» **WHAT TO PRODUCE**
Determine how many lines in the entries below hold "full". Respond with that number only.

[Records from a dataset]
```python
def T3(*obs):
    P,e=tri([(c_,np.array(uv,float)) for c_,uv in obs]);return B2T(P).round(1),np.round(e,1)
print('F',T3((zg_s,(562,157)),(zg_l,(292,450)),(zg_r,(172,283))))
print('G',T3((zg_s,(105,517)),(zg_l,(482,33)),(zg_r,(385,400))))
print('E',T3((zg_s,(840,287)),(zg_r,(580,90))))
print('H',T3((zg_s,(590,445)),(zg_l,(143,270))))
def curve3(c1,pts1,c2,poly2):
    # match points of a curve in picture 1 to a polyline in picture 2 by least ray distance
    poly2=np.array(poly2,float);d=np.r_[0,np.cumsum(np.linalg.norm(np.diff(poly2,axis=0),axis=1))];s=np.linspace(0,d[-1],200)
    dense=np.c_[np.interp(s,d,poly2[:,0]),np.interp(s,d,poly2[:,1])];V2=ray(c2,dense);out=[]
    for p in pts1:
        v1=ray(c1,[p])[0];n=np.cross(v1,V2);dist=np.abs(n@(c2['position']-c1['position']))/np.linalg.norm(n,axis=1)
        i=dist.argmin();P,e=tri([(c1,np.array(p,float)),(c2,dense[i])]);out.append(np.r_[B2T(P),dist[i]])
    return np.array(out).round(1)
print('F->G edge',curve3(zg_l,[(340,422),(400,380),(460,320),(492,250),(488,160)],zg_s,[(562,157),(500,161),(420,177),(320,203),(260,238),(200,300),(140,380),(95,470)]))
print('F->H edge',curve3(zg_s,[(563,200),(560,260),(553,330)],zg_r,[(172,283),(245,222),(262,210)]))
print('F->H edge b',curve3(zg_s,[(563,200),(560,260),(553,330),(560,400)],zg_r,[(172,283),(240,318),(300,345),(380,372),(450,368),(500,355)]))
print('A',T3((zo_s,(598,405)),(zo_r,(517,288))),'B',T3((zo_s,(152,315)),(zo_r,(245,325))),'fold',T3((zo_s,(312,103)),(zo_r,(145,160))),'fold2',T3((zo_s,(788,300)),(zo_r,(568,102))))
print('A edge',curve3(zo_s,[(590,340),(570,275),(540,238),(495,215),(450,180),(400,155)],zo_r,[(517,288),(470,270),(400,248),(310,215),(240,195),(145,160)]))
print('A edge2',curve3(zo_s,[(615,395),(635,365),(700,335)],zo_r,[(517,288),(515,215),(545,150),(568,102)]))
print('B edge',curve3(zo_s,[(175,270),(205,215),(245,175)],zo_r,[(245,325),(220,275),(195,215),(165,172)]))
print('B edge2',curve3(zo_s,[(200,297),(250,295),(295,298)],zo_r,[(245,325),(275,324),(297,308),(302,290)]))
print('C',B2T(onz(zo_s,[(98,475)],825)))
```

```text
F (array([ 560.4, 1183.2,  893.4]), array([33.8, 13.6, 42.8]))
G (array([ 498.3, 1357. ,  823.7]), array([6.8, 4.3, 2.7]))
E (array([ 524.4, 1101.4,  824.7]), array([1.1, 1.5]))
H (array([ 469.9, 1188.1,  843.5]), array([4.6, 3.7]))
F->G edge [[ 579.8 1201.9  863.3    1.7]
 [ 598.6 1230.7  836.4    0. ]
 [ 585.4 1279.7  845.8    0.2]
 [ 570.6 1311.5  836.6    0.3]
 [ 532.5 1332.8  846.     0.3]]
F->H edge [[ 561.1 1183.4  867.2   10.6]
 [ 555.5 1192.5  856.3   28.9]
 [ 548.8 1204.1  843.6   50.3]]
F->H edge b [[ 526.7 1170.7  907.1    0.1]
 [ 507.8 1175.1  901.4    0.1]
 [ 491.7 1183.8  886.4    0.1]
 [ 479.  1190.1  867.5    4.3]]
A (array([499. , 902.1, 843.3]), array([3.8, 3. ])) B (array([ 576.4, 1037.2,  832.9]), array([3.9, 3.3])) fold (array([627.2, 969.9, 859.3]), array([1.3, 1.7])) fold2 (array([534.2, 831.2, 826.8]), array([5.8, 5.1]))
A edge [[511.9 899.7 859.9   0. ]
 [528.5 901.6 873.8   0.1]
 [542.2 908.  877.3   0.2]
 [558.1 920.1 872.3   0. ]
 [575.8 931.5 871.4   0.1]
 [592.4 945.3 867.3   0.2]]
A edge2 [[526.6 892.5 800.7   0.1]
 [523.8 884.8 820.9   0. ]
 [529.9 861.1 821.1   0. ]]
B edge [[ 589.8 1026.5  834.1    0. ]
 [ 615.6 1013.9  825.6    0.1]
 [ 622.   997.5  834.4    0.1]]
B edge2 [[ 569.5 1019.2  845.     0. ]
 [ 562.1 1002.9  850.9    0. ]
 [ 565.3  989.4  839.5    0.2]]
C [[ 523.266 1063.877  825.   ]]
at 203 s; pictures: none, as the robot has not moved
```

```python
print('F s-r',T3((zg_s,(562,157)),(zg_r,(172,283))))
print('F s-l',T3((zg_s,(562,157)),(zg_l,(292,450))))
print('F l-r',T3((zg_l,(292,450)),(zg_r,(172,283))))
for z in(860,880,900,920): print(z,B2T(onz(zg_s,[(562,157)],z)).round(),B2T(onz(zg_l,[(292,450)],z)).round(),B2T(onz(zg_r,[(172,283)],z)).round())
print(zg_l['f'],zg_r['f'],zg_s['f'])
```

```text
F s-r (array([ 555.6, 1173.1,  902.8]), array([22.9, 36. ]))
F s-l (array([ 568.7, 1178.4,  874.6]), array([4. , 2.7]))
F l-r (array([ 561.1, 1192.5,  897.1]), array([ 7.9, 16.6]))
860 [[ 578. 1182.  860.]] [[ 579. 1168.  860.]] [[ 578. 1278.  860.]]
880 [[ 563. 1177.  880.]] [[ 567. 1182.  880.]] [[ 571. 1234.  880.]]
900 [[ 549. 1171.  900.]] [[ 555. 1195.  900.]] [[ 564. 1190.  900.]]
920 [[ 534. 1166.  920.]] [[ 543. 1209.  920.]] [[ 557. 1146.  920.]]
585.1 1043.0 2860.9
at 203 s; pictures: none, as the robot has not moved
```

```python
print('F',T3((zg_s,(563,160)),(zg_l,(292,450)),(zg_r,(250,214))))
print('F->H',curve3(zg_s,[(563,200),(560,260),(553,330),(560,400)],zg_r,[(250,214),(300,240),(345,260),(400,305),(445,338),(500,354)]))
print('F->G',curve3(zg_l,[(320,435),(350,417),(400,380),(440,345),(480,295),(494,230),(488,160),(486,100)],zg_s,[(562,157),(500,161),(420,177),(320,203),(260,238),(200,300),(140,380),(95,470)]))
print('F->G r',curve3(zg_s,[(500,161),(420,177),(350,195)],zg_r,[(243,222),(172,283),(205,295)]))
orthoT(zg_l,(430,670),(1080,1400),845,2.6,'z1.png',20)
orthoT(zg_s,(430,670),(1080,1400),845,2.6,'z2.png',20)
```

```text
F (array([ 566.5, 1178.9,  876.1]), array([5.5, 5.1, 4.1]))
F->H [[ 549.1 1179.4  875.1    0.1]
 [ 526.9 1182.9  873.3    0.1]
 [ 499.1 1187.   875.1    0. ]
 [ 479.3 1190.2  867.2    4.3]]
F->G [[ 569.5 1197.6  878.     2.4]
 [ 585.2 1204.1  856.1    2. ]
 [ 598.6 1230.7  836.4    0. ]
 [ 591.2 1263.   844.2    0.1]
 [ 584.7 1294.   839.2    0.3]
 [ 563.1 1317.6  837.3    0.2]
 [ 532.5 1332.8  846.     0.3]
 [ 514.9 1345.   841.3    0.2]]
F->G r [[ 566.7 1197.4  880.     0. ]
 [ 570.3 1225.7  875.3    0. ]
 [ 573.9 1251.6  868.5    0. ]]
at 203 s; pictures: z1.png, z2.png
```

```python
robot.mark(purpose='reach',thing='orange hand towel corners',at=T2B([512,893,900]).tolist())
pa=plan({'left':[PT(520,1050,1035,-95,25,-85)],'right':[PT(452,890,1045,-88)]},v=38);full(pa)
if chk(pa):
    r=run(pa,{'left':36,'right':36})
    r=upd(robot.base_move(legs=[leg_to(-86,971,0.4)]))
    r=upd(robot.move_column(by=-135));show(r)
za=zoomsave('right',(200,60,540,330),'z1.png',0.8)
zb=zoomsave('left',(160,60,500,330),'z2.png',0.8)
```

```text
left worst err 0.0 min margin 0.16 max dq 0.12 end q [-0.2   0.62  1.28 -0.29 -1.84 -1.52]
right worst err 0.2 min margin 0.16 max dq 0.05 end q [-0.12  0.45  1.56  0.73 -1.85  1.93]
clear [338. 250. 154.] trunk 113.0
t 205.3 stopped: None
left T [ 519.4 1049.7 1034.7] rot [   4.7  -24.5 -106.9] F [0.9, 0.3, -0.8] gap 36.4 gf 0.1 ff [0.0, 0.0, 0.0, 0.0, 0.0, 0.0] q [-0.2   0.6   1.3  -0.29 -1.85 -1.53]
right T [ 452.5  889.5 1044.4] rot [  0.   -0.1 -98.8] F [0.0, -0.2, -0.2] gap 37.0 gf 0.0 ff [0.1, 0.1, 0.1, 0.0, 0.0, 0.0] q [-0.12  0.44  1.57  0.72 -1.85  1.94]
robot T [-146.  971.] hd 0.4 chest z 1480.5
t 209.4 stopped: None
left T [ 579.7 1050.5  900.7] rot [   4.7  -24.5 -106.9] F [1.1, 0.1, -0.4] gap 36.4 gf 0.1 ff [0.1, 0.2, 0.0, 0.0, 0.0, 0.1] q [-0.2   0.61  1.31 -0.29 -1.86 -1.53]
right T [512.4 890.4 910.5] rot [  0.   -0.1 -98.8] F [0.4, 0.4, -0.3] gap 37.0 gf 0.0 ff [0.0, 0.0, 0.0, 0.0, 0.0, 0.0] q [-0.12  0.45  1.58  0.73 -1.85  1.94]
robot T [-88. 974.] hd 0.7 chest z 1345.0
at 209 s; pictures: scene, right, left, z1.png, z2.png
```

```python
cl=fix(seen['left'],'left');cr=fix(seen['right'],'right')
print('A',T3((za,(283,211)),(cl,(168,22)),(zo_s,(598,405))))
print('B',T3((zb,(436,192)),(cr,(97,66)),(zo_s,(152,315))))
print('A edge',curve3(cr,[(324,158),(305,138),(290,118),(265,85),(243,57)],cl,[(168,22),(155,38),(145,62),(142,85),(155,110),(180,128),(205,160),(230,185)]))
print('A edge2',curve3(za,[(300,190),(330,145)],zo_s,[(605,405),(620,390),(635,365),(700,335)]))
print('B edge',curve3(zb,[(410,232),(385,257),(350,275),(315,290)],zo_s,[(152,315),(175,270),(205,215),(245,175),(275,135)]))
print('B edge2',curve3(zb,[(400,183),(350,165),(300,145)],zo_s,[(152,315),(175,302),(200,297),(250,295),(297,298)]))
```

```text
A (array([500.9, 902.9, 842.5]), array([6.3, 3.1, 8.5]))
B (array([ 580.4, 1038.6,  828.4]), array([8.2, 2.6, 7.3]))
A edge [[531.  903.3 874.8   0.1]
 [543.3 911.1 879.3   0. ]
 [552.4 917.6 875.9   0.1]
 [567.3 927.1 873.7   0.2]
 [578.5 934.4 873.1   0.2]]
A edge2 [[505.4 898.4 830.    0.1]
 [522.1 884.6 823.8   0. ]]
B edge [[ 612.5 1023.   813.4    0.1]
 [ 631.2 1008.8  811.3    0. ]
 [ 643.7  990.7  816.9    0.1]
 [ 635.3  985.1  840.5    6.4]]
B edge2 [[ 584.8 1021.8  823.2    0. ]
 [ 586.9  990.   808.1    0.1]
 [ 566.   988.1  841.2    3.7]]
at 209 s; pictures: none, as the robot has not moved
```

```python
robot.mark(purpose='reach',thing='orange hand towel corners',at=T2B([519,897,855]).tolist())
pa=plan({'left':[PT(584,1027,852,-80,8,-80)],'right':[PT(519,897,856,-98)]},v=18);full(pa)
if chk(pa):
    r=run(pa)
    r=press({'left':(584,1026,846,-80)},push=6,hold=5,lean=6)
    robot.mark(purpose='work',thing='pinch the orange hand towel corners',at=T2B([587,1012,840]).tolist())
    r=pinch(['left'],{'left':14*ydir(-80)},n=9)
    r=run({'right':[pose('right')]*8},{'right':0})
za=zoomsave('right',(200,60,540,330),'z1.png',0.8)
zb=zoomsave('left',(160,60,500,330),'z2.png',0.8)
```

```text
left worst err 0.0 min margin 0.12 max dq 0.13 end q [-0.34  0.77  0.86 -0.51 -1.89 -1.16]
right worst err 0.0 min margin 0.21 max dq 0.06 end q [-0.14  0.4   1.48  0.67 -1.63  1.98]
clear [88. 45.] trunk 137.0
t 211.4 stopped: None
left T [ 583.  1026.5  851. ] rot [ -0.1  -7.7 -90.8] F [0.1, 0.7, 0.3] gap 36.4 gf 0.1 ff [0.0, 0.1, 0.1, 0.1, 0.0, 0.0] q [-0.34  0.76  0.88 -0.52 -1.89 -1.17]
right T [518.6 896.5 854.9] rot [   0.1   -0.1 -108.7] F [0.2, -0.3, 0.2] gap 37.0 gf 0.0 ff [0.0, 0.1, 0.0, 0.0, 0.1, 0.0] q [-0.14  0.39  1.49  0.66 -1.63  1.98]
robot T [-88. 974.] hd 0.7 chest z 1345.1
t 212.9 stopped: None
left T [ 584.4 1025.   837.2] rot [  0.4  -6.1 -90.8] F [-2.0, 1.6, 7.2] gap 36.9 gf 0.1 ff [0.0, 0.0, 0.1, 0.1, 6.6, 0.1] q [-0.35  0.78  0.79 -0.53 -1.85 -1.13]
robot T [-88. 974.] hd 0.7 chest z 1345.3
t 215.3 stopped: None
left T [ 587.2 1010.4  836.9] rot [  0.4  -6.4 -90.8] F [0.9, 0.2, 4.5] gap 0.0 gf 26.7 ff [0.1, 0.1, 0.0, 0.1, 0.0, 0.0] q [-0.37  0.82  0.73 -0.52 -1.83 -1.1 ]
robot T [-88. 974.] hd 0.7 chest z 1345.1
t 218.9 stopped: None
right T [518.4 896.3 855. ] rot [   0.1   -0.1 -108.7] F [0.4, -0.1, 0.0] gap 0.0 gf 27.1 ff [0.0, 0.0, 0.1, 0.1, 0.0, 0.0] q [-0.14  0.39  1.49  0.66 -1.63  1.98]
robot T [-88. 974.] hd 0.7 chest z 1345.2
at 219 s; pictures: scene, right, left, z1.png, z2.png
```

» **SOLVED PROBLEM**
2